A six mois des élections, une enquête de l’Assemblée des communautés de France (AdCF) montre que 73 % des sondés disent savoir si leur commune fait partie d’une « interco ». Un chiffre appelé à croître avec l’introduction du fléchage aux élections communautaires et la montée en compétences de chaque niveau d’intercommunalité (communauté de communes, d’agglomération ou urbaine). Pour l’instant, seuls 46 % des administrés savent qui préside leur communauté, d’où une large majorité (93 %) se montrant favorable au fait que les candidat-e-s à la présidence de l’interco « se déclarent clairement avant les élections locales ».

interco31-2011Appréciée pour le développement des services publics, mal jugée sur la fiscalité
L’enquête démontre que l’intercommunalité peut s’enorgueillir de mettre en commun les moyens des communes autour d’un projet de développement cohérent (pour 85 % des sondés), d’offrir de nouveau services et équipements aux habitants (80 %), d’adapter la gestion publique à l’évolution des modes de vie des habitants (68 %), ou encore de renforcer la solidarité financière entre communes riches et communes pauvres (65 %).
En revanche, on peut regretter que nos concitoyens jugent encore l’intercommunalité à l’origine d’une hausse des impôts locaux (73%) et d’une complexification de la gestion locale (69%).
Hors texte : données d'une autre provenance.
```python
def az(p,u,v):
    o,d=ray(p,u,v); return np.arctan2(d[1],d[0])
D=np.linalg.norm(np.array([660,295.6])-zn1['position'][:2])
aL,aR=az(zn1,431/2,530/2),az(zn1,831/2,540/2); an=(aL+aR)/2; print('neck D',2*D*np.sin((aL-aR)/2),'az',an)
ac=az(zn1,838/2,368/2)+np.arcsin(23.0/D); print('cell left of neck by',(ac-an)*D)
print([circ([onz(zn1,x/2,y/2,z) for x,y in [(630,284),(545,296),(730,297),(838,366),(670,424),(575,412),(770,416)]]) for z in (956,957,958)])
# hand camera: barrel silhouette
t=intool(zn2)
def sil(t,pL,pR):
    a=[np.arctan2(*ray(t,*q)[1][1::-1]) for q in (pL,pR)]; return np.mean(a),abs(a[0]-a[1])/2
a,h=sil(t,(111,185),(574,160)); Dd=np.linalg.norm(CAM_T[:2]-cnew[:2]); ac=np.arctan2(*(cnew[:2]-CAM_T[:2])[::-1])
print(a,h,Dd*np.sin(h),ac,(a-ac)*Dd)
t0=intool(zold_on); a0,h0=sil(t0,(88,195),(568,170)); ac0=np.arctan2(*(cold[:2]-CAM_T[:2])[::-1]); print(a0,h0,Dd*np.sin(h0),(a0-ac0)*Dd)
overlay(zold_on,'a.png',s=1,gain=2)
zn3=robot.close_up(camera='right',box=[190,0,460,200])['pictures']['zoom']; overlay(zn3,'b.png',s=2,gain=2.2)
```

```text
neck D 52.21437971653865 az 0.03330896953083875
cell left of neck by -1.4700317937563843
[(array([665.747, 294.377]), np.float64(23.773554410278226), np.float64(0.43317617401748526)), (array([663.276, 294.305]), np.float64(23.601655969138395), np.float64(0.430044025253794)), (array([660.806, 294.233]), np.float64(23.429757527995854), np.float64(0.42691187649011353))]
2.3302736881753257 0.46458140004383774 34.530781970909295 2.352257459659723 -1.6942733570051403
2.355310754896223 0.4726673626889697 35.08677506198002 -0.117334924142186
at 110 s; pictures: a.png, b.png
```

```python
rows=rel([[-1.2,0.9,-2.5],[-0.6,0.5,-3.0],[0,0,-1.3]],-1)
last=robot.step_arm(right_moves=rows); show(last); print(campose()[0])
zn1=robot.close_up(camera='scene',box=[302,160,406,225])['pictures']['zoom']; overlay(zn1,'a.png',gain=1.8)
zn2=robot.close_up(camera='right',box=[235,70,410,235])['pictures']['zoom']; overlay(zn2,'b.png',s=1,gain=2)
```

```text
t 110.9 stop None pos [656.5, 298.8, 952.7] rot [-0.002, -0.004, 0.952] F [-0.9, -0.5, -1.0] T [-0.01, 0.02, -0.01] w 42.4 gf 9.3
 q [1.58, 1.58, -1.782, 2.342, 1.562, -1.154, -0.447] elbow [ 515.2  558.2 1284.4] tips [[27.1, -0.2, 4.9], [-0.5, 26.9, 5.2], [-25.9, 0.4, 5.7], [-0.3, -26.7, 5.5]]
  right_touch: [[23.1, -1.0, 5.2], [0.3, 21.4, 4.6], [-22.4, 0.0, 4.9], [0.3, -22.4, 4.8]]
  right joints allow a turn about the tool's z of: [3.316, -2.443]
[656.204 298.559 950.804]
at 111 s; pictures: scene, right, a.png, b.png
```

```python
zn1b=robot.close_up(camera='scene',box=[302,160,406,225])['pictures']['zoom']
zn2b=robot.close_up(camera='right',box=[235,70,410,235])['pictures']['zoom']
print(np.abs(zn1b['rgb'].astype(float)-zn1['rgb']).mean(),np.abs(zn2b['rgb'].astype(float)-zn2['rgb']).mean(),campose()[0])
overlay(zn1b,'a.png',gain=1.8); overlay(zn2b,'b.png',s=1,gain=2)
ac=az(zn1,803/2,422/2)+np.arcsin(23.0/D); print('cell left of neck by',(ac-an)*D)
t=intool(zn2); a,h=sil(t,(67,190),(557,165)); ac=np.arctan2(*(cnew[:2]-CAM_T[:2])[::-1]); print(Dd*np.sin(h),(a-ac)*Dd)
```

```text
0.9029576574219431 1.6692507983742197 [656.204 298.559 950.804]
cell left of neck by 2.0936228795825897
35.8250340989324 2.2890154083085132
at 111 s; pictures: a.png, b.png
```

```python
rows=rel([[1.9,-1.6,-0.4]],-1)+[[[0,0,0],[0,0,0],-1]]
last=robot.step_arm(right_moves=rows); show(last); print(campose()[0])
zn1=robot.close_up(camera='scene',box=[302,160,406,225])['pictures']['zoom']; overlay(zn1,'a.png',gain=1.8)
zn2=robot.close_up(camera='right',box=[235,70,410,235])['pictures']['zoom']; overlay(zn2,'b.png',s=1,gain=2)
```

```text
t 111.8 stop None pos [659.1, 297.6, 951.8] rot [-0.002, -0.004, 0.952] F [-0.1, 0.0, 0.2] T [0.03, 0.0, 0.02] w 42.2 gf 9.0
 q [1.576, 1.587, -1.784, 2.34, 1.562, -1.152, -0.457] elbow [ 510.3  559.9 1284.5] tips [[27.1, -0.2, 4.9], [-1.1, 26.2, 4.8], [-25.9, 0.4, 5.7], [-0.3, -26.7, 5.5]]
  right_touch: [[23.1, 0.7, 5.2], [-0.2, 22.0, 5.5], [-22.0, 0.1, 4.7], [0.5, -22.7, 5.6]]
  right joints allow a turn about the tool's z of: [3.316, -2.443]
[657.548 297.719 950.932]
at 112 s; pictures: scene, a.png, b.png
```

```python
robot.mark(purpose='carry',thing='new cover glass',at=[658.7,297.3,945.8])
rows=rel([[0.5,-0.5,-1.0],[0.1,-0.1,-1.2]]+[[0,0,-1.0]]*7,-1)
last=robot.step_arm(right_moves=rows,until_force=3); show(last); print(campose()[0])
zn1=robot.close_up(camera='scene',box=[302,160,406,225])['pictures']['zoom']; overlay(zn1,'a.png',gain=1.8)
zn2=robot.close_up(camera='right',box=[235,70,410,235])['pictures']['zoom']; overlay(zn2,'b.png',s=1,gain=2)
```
Les élus communautaires de nos territoires savent combien cette vision est inexacte.

Les engagements des candidats devront être exhaustifs !
L’AdCF a sondé les électeurs sur les thèmes qui guideraient leur vote, que ce soit pour la mairie ou pour l’interco. Il en résulte que tous les thèmes proposés guideront les citoyens locaux au moment de glisser leurs bulletins dans l’urne ! Si le développement économique (93 %), la qualité des services de proximité (91%) et les choix d’urbanisme (87 %) sont des thématiques prioritaires, la politique sportive (!), pourtant bonne dernière, est jugée « très importante » ou « assez importante » par 56 % des sondés. Que les candidats socialistes à la mairie comme à la communauté de communes soient prévenus : le couple commune-interco sera le mariage de l’année 2014, pour le meilleur et pour le pire.

Des projets politiques communautaires pour les territoires

Les candidat-e-s à des mandats locaux doivent donc travailler à l’élaboration de projets communaux-communautaires, voire des projets de territoires. Les modalités de scrutin au suffrage universel direct des élections locales de 2014 ne sont probablement qu’une étape dans l’intégration électorale des intercommunalités. Divers territoires, comme celui de Tarn & Dadou où je travaille ont commencé ce travail au travers d’une ébauche de pacte communautaire et d’une charte des valeurs intercommunales dans lesquelles élus locaux et citoyens puissent se reconnaître.